More information: www.rqia.org.uk/



ROYAL COLLEGE OF NURSING (RCN)

The RCN represents nurses and nursing, promotes excellence in practice and shapes health policies.
To deliver their mission they aim to:
-Represent the interests of nurses and nursing and be their voice locally, nationally and internationally.
-Influence and lobby governments and others to develop and implement policy that improves the quality of patient care, and builds on the importance of nurses, health care assistants and nursing students to health outcomes.
-Support and protect the value of nurses and nursing staff in all their diversity, their terms and conditions of employment in all employment sectors and the interests of nurses professionally.

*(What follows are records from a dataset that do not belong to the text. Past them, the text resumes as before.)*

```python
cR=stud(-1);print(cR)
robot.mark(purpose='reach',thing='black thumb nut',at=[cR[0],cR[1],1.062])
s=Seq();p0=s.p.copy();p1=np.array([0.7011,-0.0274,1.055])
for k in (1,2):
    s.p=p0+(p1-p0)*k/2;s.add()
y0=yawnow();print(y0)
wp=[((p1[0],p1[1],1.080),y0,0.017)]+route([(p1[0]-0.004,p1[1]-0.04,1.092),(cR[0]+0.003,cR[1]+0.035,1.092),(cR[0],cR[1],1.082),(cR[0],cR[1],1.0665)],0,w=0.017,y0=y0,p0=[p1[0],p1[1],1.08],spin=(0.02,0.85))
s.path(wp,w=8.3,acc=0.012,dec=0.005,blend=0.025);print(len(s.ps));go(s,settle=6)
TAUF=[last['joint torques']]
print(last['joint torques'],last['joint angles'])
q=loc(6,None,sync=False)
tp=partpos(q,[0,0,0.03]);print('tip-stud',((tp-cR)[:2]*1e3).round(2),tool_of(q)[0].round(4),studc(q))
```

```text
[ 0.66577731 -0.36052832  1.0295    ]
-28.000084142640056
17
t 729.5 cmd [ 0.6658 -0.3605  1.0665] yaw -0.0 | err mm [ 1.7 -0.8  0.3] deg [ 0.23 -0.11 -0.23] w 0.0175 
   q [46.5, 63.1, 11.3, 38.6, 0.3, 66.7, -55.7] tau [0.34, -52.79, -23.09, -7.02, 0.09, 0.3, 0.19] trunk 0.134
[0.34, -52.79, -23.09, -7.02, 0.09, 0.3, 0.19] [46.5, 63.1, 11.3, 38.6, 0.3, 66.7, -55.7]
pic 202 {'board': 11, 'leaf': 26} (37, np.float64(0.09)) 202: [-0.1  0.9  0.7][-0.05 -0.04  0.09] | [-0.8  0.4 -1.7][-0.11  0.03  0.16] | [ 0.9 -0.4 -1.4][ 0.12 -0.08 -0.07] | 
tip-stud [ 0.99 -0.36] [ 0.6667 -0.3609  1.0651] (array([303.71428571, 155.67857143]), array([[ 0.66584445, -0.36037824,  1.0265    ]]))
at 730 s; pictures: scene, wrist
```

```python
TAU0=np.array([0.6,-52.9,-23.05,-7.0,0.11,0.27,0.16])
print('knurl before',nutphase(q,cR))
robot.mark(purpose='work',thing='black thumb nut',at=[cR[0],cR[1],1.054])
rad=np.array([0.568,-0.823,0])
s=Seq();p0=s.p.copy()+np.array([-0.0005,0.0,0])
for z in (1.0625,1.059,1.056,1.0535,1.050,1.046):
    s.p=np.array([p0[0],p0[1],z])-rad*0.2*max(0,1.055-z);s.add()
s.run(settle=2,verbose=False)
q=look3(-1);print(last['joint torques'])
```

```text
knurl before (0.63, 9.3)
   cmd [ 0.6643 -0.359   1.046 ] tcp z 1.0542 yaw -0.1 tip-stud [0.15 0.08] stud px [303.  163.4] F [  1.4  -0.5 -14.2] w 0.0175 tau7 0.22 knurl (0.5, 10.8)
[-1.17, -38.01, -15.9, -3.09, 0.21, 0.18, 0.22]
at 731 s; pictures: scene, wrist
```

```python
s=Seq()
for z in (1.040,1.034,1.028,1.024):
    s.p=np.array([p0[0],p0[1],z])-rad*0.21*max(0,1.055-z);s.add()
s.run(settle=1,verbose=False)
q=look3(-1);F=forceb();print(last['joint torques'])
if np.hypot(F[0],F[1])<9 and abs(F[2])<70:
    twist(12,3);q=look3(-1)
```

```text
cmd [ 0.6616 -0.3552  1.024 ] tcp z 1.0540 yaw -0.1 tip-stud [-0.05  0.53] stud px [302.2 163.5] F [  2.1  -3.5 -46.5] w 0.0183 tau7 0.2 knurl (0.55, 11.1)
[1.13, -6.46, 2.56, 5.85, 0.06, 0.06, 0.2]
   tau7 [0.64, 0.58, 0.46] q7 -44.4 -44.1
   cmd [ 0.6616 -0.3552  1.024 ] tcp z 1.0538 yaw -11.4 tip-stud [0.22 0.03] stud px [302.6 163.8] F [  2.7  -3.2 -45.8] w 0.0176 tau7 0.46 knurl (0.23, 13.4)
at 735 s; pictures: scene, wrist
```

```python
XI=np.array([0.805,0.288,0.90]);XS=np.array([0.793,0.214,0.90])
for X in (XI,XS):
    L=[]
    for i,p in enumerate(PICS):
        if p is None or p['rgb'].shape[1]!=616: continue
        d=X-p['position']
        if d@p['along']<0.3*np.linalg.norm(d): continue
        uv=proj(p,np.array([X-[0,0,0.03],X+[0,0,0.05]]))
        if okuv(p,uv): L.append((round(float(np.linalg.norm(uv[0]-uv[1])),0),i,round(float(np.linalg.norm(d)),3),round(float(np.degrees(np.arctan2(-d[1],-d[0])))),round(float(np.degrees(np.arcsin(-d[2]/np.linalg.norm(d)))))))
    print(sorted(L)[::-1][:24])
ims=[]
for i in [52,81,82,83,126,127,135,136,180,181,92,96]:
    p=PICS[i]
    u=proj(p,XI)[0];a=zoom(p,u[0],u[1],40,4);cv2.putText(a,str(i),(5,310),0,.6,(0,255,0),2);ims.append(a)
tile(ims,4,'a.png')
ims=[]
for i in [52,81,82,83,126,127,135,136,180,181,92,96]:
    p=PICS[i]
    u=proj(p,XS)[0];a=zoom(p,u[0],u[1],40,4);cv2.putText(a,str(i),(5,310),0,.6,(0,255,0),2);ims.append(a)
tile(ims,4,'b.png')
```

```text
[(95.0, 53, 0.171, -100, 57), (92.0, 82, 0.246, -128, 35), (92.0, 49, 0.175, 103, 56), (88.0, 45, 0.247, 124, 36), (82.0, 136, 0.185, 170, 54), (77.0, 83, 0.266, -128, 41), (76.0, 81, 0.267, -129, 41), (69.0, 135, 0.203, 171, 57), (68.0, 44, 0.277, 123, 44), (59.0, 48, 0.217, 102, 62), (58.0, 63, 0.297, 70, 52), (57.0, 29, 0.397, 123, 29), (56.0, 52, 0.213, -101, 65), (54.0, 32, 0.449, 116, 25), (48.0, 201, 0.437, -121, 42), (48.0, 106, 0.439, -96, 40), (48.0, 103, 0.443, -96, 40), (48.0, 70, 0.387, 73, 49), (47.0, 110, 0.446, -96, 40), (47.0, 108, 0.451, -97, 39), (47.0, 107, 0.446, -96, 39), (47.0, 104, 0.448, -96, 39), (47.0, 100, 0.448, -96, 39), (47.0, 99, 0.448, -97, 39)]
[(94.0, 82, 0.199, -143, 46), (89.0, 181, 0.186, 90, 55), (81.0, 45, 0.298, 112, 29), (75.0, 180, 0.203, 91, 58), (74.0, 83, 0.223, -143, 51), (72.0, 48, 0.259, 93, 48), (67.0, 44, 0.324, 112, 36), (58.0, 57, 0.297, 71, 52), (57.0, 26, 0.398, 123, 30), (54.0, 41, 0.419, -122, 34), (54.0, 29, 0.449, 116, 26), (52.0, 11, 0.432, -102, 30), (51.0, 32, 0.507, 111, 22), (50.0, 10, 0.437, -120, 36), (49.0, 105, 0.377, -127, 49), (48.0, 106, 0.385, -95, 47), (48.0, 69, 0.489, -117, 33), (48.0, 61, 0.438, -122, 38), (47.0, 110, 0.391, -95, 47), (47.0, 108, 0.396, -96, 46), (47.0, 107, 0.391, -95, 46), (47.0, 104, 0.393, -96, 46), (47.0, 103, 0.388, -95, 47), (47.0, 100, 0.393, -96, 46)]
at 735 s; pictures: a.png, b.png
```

-Develop and educate nurses professionally and academically, building their resource of professional expertise and leadership the science and art of nursing and its professional practice.
-Build a sustainable, member led, organisation with the capacity to deliver their mission effectively, efficiently and in accordance with their values the systems, attitudes and resources to offer the best possible support and development to their staff.